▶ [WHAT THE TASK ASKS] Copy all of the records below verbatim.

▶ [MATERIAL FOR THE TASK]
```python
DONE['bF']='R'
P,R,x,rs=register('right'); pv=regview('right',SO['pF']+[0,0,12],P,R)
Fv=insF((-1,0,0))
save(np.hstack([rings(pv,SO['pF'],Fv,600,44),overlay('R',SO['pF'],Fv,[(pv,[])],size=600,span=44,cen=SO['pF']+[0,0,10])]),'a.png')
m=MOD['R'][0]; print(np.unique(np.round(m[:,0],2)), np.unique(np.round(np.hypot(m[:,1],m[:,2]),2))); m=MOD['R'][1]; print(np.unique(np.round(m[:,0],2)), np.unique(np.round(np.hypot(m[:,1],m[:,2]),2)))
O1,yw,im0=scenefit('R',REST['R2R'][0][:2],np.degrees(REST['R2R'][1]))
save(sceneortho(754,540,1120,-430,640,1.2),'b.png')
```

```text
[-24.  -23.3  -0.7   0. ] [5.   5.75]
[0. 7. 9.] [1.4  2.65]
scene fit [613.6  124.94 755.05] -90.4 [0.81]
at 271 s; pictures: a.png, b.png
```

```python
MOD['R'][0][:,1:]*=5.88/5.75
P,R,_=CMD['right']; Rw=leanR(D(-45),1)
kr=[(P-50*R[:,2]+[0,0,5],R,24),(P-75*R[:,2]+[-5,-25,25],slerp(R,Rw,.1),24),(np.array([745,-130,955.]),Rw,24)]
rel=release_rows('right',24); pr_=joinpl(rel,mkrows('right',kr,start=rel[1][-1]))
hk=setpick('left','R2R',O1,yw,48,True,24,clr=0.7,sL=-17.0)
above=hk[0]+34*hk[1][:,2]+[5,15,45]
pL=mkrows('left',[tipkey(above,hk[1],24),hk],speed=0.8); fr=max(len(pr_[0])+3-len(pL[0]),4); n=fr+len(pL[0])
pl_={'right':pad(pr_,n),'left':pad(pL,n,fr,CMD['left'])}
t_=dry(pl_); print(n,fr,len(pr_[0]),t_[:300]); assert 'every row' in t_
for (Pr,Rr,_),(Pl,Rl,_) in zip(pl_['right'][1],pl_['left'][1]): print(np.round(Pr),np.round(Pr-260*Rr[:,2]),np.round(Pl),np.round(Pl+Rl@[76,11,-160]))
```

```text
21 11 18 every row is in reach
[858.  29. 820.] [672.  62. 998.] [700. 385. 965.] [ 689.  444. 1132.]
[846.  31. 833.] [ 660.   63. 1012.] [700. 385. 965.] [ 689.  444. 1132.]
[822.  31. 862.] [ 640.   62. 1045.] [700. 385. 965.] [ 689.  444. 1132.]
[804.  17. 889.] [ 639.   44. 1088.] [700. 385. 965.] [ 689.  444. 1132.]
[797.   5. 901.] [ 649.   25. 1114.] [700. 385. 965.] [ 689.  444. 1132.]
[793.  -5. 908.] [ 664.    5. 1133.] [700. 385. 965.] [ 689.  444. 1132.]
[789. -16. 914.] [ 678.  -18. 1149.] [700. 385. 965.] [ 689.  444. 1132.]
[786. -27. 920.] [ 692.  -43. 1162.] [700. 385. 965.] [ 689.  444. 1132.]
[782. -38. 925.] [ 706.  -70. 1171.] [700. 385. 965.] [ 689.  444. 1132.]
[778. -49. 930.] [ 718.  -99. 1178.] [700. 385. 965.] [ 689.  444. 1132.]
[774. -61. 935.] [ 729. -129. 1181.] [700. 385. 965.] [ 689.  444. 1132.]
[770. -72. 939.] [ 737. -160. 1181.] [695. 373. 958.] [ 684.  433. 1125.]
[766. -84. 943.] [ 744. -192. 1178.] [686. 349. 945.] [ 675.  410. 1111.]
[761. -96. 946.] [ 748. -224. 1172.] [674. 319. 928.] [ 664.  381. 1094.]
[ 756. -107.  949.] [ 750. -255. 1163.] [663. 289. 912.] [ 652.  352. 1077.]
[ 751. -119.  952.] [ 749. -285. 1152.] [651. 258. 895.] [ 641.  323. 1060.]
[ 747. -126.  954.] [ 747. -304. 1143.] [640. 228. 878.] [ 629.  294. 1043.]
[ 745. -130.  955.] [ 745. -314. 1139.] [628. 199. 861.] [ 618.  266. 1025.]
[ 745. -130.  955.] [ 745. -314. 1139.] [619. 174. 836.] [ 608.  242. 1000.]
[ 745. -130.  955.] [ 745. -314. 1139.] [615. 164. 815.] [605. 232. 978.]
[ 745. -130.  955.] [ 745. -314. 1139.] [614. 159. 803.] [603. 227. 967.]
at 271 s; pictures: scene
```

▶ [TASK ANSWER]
```python
DONE['bF']='R'
P,R,x,rs=register('right'); pv=regview('right',SO['pF']+[0,0,12],P,R)
Fv=insF((-1,0,0))
save(np.hstack([rings(pv,SO['pF'],Fv,600,44),overlay('R',SO['pF'],Fv,[(pv,[])],size=600,span=44,cen=SO['pF']+[0,0,10])]),'a.png')
m=MOD['R'][0]; print(np.unique(np.round(m[:,0],2)), np.unique(np.round(np.hypot(m[:,1],m[:,2]),2))); m=MOD['R'][1]; print(np.unique(np.round(m[:,0],2)), np.unique(np.round(np.hypot(m[:,1],m[:,2]),2)))
O1,yw,im0=scenefit('R',REST['R2R'][0][:2],np.degrees(REST['R2R'][1]))
save(sceneortho(754,540,1120,-430,640,1.2),'b.png')
```

```text
[-24.  -23.3  -0.7   0. ] [5.   5.75]
[0. 7. 9.] [1.4  2.65]
scene fit [613.6  124.94 755.05] -90.4 [0.81]
at 271 s; pictures: a.png, b.png
```

```python
MOD['R'][0][:,1:]*=5.88/5.75
P,R,_=CMD['right']; Rw=leanR(D(-45),1)
kr=[(P-50*R[:,2]+[0,0,5],R,24),(P-75*R[:,2]+[-5,-25,25],slerp(R,Rw,.1),24),(np.array([745,-130,955.]),Rw,24)]
rel=release_rows('right',24); pr_=joinpl(rel,mkrows('right',kr,start=rel[1][-1]))
hk=setpick('left','R2R',O1,yw,48,True,24,clr=0.7,sL=-17.0)
above=hk[0]+34*hk[1][:,2]+[5,15,45]
pL=mkrows('left',[tipkey(above,hk[1],24),hk],speed=0.8); fr=max(len(pr_[0])+3-len(pL[0]),4); n=fr+len(pL[0])
pl_={'right':pad(pr_,n),'left':pad(pL,n,fr,CMD['left'])}
t_=dry(pl_); print(n,fr,len(pr_[0]),t_[:300]); assert 'every row' in t_
for (Pr,Rr,_),(Pl,Rl,_) in zip(pl_['right'][1],pl_['left'][1]): print(np.round(Pr),np.round(Pr-260*Rr[:,2]),np.round(Pl),np.round(Pl+Rl@[76,11,-160]))
```

```text
21 11 18 every row is in reach
[858.  29. 820.] [672.  62. 998.] [700. 385. 965.] [ 689.  444. 1132.]
[846.  31. 833.] [ 660.   63. 1012.] [700. 385. 965.] [ 689.  444. 1132.]
[822.  31. 862.] [ 640.   62. 1045.] [700. 385. 965.] [ 689.  444. 1132.]
[804.  17. 889.] [ 639.   44. 1088.] [700. 385. 965.] [ 689.  444. 1132.]
[797.   5. 901.] [ 649.   25. 1114.] [700. 385. 965.] [ 689.  444. 1132.]
[793.  -5. 908.] [ 664.    5. 1133.] [700. 385. 965.] [ 689.  444. 1132.]
[789. -16. 914.] [ 678.  -18. 1149.] [700. 385. 965.] [ 689.  444. 1132.]
[786. -27. 920.] [ 692.  -43. 1162.] [700. 385. 965.] [ 689.  444. 1132.]
[782. -38. 925.] [ 706.  -70. 1171.] [700. 385. 965.] [ 689.  444. 1132.]
[778. -49. 930.] [ 718.  -99. 1178.] [700. 385. 965.] [ 689.  444. 1132.]
[774. -61. 935.] [ 729. -129. 1181.] [700. 385. 965.] [ 689.  444. 1132.]
[770. -72. 939.] [ 737. -160. 1181.] [695. 373. 958.] [ 684.  433. 1125.]
[766. -84. 943.] [ 744. -192. 1178.] [686. 349. 945.] [ 675.  410. 1111.]
[761. -96. 946.] [ 748. -224. 1172.] [674. 319. 928.] [ 664.  381. 1094.]
[ 756. -107.  949.] [ 750. -255. 1163.] [663. 289. 912.] [ 652.  352. 1077.]
[ 751. -119.  952.] [ 749. -285. 1152.] [651. 258. 895.] [ 641.  323. 1060.]
[ 747. -126.  954.] [ 747. -304. 1143.] [640. 228. 878.] [ 629.  294. 1043.]
[ 745. -130.  955.] [ 745. -314. 1139.] [628. 199. 861.] [ 618.  266. 1025.]
[ 745. -130.  955.] [ 745. -314. 1139.] [619. 174. 836.] [ 608.  242. 1000.]
[ 745. -130.  955.] [ 745. -314. 1139.] [615. 164. 815.] [605. 232. 978.]
[ 745. -130.  955.] [ 745. -314. 1139.] [614. 159. 803.] [603. 227. 967.]
at 271 s; pictures: scene
```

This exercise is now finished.